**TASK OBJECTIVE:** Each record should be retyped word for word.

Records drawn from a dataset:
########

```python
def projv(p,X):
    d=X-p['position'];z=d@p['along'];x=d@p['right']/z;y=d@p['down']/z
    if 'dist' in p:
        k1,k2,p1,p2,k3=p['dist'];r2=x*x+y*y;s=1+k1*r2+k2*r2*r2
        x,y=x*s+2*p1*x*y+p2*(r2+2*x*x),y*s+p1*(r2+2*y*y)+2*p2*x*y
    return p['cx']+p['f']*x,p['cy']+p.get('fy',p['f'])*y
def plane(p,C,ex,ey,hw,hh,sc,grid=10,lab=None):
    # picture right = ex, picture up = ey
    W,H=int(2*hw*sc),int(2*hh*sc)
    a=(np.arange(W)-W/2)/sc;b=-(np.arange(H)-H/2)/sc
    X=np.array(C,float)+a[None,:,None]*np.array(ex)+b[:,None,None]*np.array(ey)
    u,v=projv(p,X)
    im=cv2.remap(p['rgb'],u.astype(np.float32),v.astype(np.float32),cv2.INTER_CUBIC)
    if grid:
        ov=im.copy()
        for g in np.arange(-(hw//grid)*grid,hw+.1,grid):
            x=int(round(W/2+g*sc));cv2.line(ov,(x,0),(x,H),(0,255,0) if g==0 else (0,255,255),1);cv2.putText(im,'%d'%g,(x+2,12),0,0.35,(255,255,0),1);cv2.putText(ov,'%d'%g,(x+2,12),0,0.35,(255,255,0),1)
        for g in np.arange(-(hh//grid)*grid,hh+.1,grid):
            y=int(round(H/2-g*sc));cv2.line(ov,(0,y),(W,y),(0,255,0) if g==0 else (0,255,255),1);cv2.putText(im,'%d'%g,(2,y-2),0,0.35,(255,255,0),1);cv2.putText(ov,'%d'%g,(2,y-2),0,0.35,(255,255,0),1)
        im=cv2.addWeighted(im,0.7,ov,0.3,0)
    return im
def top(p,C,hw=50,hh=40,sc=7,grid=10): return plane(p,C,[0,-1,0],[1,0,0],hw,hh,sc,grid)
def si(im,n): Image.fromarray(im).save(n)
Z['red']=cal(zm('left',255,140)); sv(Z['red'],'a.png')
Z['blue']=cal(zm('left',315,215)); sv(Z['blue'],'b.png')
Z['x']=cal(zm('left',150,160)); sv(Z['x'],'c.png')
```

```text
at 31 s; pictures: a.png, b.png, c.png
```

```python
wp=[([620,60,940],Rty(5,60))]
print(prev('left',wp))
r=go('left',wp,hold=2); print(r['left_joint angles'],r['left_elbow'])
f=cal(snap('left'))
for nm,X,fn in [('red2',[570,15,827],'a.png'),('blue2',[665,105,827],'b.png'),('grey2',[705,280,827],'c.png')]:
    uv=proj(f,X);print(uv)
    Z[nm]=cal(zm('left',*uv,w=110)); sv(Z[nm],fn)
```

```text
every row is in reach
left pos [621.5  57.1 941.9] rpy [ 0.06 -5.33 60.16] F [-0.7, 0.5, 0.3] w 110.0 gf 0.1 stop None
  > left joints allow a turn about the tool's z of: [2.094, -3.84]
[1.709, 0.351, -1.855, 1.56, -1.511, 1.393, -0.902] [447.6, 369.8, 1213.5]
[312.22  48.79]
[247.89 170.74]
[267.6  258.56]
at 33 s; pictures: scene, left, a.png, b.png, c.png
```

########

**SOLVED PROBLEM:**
```python
def projv(p,X):
    d=X-p['position'];z=d@p['along'];x=d@p['right']/z;y=d@p['down']/z
    if 'dist' in p:
        k1,k2,p1,p2,k3=p['dist'];r2=x*x+y*y;s=1+k1*r2+k2*r2*r2
        x,y=x*s+2*p1*x*y+p2*(r2+2*x*x),y*s+p1*(r2+2*y*y)+2*p2*x*y
    return p['cx']+p['f']*x,p['cy']+p.get('fy',p['f'])*y
def plane(p,C,ex,ey,hw,hh,sc,grid=10,lab=None):
    # picture right = ex, picture up = ey
    W,H=int(2*hw*sc),int(2*hh*sc)
    a=(np.arange(W)-W/2)/sc;b=-(np.arange(H)-H/2)/sc
    X=np.array(C,float)+a[None,:,None]*np.array(ex)+b[:,None,None]*np.array(ey)
    u,v=projv(p,X)
    im=cv2.remap(p['rgb'],u.astype(np.float32),v.astype(np.float32),cv2.INTER_CUBIC)
    if grid:
        ov=im.copy()
        for g in np.arange(-(hw//grid)*grid,hw+.1,grid):
            x=int(round(W/2+g*sc));cv2.line(ov,(x,0),(x,H),(0,255,0) if g==0 else (0,255,255),1);cv2.putText(im,'%d'%g,(x+2,12),0,0.35,(255,255,0),1);cv2.putText(ov,'%d'%g,(x+2,12),0,0.35,(255,255,0),1)
        for g in np.arange(-(hh//grid)*grid,hh+.1,grid):
            y=int(round(H/2-g*sc));cv2.line(ov,(0,y),(W,y),(0,255,0) if g==0 else (0,255,255),1);cv2.putText(im,'%d'%g,(2,y-2),0,0.35,(255,255,0),1);cv2.putText(ov,'%d'%g,(2,y-2),0,0.35,(255,255,0),1)
        im=cv2.addWeighted(im,0.7,ov,0.3,0)
    return im
def top(p,C,hw=50,hh=40,sc=7,grid=10): return plane(p,C,[0,-1,0],[1,0,0],hw,hh,sc,grid)
def si(im,n): Image.fromarray(im).save(n)
Z['red']=cal(zm('left',255,140)); sv(Z['red'],'a.png')
Z['blue']=cal(zm('left',315,215)); sv(Z['blue'],'b.png')
Z['x']=cal(zm('left',150,160)); sv(Z['x'],'c.png')
```

```text
at 31 s; pictures: a.png, b.png, c.png
```

```python
wp=[([620,60,940],Rty(5,60))]
print(prev('left',wp))
r=go('left',wp,hold=2); print(r['left_joint angles'],r['left_elbow'])
f=cal(snap('left'))
for nm,X,fn in [('red2',[570,15,827],'a.png'),('blue2',[665,105,827],'b.png'),('grey2',[705,280,827],'c.png')]:
    uv=proj(f,X);print(uv)
    Z[nm]=cal(zm('left',*uv,w=110)); sv(Z[nm],fn)
```

```text
every row is in reach
left pos [621.5  57.1 941.9] rpy [ 0.06 -5.33 60.16] F [-0.7, 0.5, 0.3] w 110.0 gf 0.1 stop None
  > left joints allow a turn about the tool's z of: [2.094, -3.84]
[1.709, 0.351, -1.855, 1.56, -1.511, 1.393, -0.902] [447.6, 369.8, 1213.5]
[312.22  48.79]
[247.89 170.74]
[267.6  258.56]
at 33 s; pictures: scene, left, a.png, b.png, c.png
```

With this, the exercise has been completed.